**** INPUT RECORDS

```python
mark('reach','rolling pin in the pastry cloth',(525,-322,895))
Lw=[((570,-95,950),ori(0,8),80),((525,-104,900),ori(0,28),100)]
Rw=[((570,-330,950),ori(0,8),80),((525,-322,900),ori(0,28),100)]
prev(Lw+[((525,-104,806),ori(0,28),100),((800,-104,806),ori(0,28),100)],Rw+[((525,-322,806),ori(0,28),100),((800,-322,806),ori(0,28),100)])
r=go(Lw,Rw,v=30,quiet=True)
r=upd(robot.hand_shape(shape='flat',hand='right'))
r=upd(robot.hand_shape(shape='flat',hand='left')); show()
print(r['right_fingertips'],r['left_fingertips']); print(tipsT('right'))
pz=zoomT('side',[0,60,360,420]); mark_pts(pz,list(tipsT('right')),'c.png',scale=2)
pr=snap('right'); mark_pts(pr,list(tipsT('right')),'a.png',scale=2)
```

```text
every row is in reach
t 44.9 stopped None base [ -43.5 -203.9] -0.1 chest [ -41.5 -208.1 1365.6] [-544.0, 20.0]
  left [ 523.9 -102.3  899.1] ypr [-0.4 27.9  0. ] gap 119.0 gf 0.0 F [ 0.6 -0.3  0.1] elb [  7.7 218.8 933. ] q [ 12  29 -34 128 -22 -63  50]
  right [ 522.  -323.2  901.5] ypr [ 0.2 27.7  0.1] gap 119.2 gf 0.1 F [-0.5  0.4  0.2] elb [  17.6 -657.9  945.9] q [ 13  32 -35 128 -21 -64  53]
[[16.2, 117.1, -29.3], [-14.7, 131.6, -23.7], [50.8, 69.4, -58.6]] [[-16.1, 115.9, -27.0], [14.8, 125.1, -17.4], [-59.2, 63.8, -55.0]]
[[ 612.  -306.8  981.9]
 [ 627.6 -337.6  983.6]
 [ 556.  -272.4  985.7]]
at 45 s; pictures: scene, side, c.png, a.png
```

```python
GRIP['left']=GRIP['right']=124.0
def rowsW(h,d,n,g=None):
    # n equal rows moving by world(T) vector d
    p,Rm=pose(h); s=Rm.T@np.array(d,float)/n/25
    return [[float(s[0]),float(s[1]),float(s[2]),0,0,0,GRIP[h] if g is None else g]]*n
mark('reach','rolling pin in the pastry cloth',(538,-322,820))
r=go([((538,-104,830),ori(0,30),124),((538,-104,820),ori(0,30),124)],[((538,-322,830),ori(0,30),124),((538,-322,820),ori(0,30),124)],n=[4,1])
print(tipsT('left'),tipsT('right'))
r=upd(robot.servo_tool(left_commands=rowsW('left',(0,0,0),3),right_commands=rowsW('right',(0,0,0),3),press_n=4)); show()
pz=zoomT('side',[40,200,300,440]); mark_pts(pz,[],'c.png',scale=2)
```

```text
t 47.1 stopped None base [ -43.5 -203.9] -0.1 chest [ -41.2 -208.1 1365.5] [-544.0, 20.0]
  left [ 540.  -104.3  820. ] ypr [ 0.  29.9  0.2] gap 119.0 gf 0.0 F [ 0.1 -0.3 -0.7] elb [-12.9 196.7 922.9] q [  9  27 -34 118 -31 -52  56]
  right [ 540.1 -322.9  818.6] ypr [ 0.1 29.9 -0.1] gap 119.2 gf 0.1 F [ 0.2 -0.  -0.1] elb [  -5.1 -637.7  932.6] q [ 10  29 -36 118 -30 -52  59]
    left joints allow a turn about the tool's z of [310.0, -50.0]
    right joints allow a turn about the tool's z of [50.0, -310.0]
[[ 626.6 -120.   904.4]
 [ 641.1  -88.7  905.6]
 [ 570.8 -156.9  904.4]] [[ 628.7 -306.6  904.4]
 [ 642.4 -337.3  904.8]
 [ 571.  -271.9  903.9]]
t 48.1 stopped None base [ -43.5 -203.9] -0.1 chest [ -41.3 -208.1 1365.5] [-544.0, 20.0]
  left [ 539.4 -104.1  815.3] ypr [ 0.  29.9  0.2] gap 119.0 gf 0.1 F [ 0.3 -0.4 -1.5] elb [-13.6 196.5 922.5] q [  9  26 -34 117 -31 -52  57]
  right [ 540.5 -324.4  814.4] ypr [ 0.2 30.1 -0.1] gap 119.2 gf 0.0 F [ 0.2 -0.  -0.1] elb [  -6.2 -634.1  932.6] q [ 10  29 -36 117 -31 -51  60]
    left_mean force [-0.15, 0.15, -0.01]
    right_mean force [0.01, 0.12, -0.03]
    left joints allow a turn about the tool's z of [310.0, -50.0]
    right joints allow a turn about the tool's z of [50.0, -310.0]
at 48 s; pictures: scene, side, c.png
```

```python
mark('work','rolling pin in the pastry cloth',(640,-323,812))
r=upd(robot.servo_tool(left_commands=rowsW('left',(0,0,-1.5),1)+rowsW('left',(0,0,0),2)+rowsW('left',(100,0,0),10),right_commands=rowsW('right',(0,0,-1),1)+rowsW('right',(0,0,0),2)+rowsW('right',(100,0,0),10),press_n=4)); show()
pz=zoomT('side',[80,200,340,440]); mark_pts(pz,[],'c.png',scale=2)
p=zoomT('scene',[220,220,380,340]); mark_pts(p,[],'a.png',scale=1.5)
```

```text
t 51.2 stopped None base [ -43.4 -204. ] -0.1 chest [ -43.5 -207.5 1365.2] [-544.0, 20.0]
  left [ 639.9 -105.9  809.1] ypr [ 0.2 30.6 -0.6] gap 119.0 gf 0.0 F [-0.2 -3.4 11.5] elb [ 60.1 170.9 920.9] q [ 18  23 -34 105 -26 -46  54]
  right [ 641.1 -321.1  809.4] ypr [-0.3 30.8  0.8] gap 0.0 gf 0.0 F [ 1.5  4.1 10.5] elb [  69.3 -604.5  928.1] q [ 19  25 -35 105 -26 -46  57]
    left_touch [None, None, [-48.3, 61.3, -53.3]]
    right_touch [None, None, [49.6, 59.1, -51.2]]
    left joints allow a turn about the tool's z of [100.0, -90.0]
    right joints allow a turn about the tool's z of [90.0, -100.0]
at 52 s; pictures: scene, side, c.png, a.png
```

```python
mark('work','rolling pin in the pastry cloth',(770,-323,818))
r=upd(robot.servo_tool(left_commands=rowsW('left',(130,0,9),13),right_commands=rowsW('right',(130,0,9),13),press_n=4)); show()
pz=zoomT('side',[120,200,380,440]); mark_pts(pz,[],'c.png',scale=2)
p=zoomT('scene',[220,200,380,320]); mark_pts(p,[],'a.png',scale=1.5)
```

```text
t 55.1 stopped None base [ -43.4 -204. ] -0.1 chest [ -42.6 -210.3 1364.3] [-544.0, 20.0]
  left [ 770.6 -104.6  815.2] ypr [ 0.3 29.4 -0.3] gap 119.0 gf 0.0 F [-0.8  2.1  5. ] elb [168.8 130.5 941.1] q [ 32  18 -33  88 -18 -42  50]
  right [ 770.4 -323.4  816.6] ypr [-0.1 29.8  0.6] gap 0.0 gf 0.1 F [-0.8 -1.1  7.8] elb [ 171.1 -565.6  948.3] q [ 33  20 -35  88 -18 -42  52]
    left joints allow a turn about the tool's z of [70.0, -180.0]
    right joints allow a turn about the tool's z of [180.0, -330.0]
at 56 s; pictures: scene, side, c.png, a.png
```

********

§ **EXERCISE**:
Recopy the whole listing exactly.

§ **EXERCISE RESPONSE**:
```python
mark('reach','rolling pin in the pastry cloth',(525,-322,895))
Lw=[((570,-95,950),ori(0,8),80),((525,-104,900),ori(0,28),100)]
Rw=[((570,-330,950),ori(0,8),80),((525,-322,900),ori(0,28),100)]
prev(Lw+[((525,-104,806),ori(0,28),100),((800,-104,806),ori(0,28),100)],Rw+[((525,-322,806),ori(0,28),100),((800,-322,806),ori(0,28),100)])
r=go(Lw,Rw,v=30,quiet=True)
r=upd(robot.hand_shape(shape='flat',hand='right'))
r=upd(robot.hand_shape(shape='flat',hand='left')); show()
print(r['right_fingertips'],r['left_fingertips']); print(tipsT('right'))
pz=zoomT('side',[0,60,360,420]); mark_pts(pz,list(tipsT('right')),'c.png',scale=2)
pr=snap('right'); mark_pts(pr,list(tipsT('right')),'a.png',scale=2)
```

```text
every row is in reach
t 44.9 stopped None base [ -43.5 -203.9] -0.1 chest [ -41.5 -208.1 1365.6] [-544.0, 20.0]
  left [ 523.9 -102.3  899.1] ypr [-0.4 27.9  0. ] gap 119.0 gf 0.0 F [ 0.6 -0.3  0.1] elb [  7.7 218.8 933. ] q [ 12  29 -34 128 -22 -63  50]
  right [ 522.  -323.2  901.5] ypr [ 0.2 27.7  0.1] gap 119.2 gf 0.1 F [-0.5  0.4  0.2] elb [  17.6 -657.9  945.9] q [ 13  32 -35 128 -21 -64  53]
[[16.2, 117.1, -29.3], [-14.7, 131.6, -23.7], [50.8, 69.4, -58.6]] [[-16.1, 115.9, -27.0], [14.8, 125.1, -17.4], [-59.2, 63.8, -55.0]]
[[ 612.  -306.8  981.9]
 [ 627.6 -337.6  983.6]
 [ 556.  -272.4  985.7]]
at 45 s; pictures: scene, side, c.png, a.png
```

```python
GRIP['left']=GRIP['right']=124.0
def rowsW(h,d,n,g=None):
    # n equal rows moving by world(T) vector d
    p,Rm=pose(h); s=Rm.T@np.array(d,float)/n/25
    return [[float(s[0]),float(s[1]),float(s[2]),0,0,0,GRIP[h] if g is None else g]]*n
mark('reach','rolling pin in the pastry cloth',(538,-322,820))
r=go([((538,-104,830),ori(0,30),124),((538,-104,820),ori(0,30),124)],[((538,-322,830),ori(0,30),124),((538,-322,820),ori(0,30),124)],n=[4,1])
print(tipsT('left'),tipsT('right'))
r=upd(robot.servo_tool(left_commands=rowsW('left',(0,0,0),3),right_commands=rowsW('right',(0,0,0),3),press_n=4)); show()
pz=zoomT('side',[40,200,300,440]); mark_pts(pz,[],'c.png',scale=2)
```

```text
t 47.1 stopped None base [ -43.5 -203.9] -0.1 chest [ -41.2 -208.1 1365.5] [-544.0, 20.0]
  left [ 540.  -104.3  820. ] ypr [ 0.  29.9  0.2] gap 119.0 gf 0.0 F [ 0.1 -0.3 -0.7] elb [-12.9 196.7 922.9] q [  9  27 -34 118 -31 -52  56]
  right [ 540.1 -322.9  818.6] ypr [ 0.1 29.9 -0.1] gap 119.2 gf 0.1 F [ 0.2 -0.  -0.1] elb [  -5.1 -637.7  932.6] q [ 10  29 -36 118 -30 -52  59]
    left joints allow a turn about the tool's z of [310.0, -50.0]
    right joints allow a turn about the tool's z of [50.0, -310.0]
[[ 626.6 -120.   904.4]
 [ 641.1  -88.7  905.6]
 [ 570.8 -156.9  904.4]] [[ 628.7 -306.6  904.4]
 [ 642.4 -337.3  904.8]
 [ 571.  -271.9  903.9]]
t 48.1 stopped None base [ -43.5 -203.9] -0.1 chest [ -41.3 -208.1 1365.5] [-544.0, 20.0]
  left [ 539.4 -104.1  815.3] ypr [ 0.  29.9  0.2] gap 119.0 gf 0.1 F [ 0.3 -0.4 -1.5] elb [-13.6 196.5 922.5] q [  9  26 -34 117 -31 -52  57]
  right [ 540.5 -324.4  814.4] ypr [ 0.2 30.1 -0.1] gap 119.2 gf 0.0 F [ 0.2 -0.  -0.1] elb [  -6.2 -634.1  932.6] q [ 10  29 -36 117 -31 -51  60]
    left_mean force [-0.15, 0.15, -0.01]
    right_mean force [0.01, 0.12, -0.03]
    left joints allow a turn about the tool's z of [310.0, -50.0]
    right joints allow a turn about the tool's z of [50.0, -310.0]
at 48 s; pictures: scene, side, c.png
```

```python
mark('work','rolling pin in the pastry cloth',(640,-323,812))
r=upd(robot.servo_tool(left_commands=rowsW('left',(0,0,-1.5),1)+rowsW('left',(0,0,0),2)+rowsW('left',(100,0,0),10),right_commands=rowsW('right',(0,0,-1),1)+rowsW('right',(0,0,0),2)+rowsW('right',(100,0,0),10),press_n=4)); show()
pz=zoomT('side',[80,200,340,440]); mark_pts(pz,[],'c.png',scale=2)
p=zoomT('scene',[220,220,380,340]); mark_pts(p,[],'a.png',scale=1.5)
```

```text
t 51.2 stopped None base [ -43.4 -204. ] -0.1 chest [ -43.5 -207.5 1365.2] [-544.0, 20.0]
  left [ 639.9 -105.9  809.1] ypr [ 0.2 30.6 -0.6] gap 119.0 gf 0.0 F [-0.2 -3.4 11.5] elb [ 60.1 170.9 920.9] q [ 18  23 -34 105 -26 -46  54]
  right [ 641.1 -321.1  809.4] ypr [-0.3 30.8  0.8] gap 0.0 gf 0.0 F [ 1.5  4.1 10.5] elb [  69.3 -604.5  928.1] q [ 19  25 -35 105 -26 -46  57]
    left_touch [None, None, [-48.3, 61.3, -53.3]]
    right_touch [None, None, [49.6, 59.1, -51.2]]
    left joints allow a turn about the tool's z of [100.0, -90.0]
    right joints allow a turn about the tool's z of [90.0, -100.0]
at 52 s; pictures: scene, side, c.png, a.png
```

```python
mark('work','rolling pin in the pastry cloth',(770,-323,818))
r=upd(robot.servo_tool(left_commands=rowsW('left',(130,0,9),13),right_commands=rowsW('right',(130,0,9),13),press_n=4)); show()
pz=zoomT('side',[120,200,380,440]); mark_pts(pz,[],'c.png',scale=2)
p=zoomT('scene',[220,200,380,320]); mark_pts(p,[],'a.png',scale=1.5)
```

```text
t 55.1 stopped None base [ -43.4 -204. ] -0.1 chest [ -42.6 -210.3 1364.3] [-544.0, 20.0]
  left [ 770.6 -104.6  815.2] ypr [ 0.3 29.4 -0.3] gap 119.0 gf 0.0 F [-0.8  2.1  5. ] elb [168.8 130.5 941.1] q [ 32  18 -33  88 -18 -42  50]
  right [ 770.4 -323.4  816.6] ypr [-0.1 29.8  0.6] gap 0.0 gf 0.1 F [-0.8 -1.1  7.8] elb [ 171.1 -565.6  948.3] q [ 33  20 -35  88 -18 -42  52]
    left joints allow a turn about the tool's z of [70.0, -180.0]
    right joints allow a turn about the tool's z of [180.0, -330.0]
at 56 s; pictures: scene, side, c.png, a.png
```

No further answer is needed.